I actually have one student right now who is more talented than anyone I have ever taught. He began lessons at age 7. Already, at age 10, he is playing music I played in college. His 4-year-old sister started lessons with me this fall, and his mother is constantly making comments expressing her concern about how slowly the little sister is progressing. I continually remind her that a 4-year-old student is a completely different creature than a 7-year-old student, no matter how much natural ability and potential he/she has. The mother responds to my guidance well. But it still blows my mind that she would compare them in this way, when they didn’t even start lessons at the same age.
If possible, I do put the siblings in different method books, so it’s harder for them to play the “I’m ahead of you” game. (Not all families can afford this, though.) And I’m very adamant in lessons that I will not allow them to belittle their sibling in any way. If the waiting sibling is in the room during the other child’s lesson, he/she is not allowed to make any sort of negative remarks during the lesson.

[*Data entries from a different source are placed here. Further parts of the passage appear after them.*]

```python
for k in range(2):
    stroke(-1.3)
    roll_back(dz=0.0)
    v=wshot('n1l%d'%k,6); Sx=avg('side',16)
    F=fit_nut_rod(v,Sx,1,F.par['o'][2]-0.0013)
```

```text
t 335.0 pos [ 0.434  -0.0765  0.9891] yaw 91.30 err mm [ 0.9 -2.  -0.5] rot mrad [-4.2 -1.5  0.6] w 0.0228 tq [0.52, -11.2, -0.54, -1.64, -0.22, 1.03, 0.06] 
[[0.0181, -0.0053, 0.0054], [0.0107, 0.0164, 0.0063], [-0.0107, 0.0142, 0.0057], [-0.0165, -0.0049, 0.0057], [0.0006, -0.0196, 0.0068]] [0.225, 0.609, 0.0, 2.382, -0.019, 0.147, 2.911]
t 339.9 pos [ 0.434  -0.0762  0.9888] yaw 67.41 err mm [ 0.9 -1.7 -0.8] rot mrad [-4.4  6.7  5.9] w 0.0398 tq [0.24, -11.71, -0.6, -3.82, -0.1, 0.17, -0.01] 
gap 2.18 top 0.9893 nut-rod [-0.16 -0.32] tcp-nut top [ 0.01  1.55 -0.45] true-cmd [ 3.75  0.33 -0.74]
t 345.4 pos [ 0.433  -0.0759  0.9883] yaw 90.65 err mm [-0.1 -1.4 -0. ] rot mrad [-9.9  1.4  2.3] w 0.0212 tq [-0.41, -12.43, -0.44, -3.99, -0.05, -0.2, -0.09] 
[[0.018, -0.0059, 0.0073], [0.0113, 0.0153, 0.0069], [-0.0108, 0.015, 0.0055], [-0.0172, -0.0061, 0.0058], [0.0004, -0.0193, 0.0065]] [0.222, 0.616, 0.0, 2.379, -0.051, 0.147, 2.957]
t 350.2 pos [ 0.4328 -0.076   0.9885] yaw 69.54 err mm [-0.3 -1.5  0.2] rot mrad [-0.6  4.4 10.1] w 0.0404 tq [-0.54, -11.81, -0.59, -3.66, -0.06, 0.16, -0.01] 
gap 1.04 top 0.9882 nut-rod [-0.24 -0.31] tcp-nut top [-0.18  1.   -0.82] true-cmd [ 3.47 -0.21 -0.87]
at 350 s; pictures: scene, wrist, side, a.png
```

I also try to find duets for them to play together now and then. This is a fun way to use their developing talents, that is a lot easier to coordinate when the two students live in the same household and can practice together on a regular basis. It also sometimes acts as therapy for the two siblings who may not always get along. I call it “planned adversity”. They are forced into a situation where they have to just decide to work together in order to be successful.
Richard Hurley says
When I teach siblings back to back I give the older one a 40 minute lesson and the younger one a 20 minute lesson. I make sure the older one gets far enough ahead that they stay ahead. If the young one should catch the older one, the older one will quit. I learned that lesson the hard way!
Elizabeth says
I MANY siblings… one particular set of brothers are close in age (7 and 8) and the younger is MUCH better than the older and the older is HIGHLY competitive. I have a hard time balancing their competitive natures when the younger knows he is better. Even in different books, they still try to play each others material and the older can’t even touch the younger. I am always running challenges within the studio between all the students and their practice time, so that puts the “pressure” onto both boys “against” all the other children so it relieves some of the tension at home. The mom is really good about not saying ANYTHING positive or negative and just letting the boys duke it out as they will, only curbing the tide of negative or complaining comments.
Elizabeth says
Hahaha… I meant “I TEACH many siblings” and the glasses smile face was meant as an 8!!
Andrea says
Some great comments everyone! Lots to learn from and lots to remember when dealing with family relationships within your studios. Thanks for posting.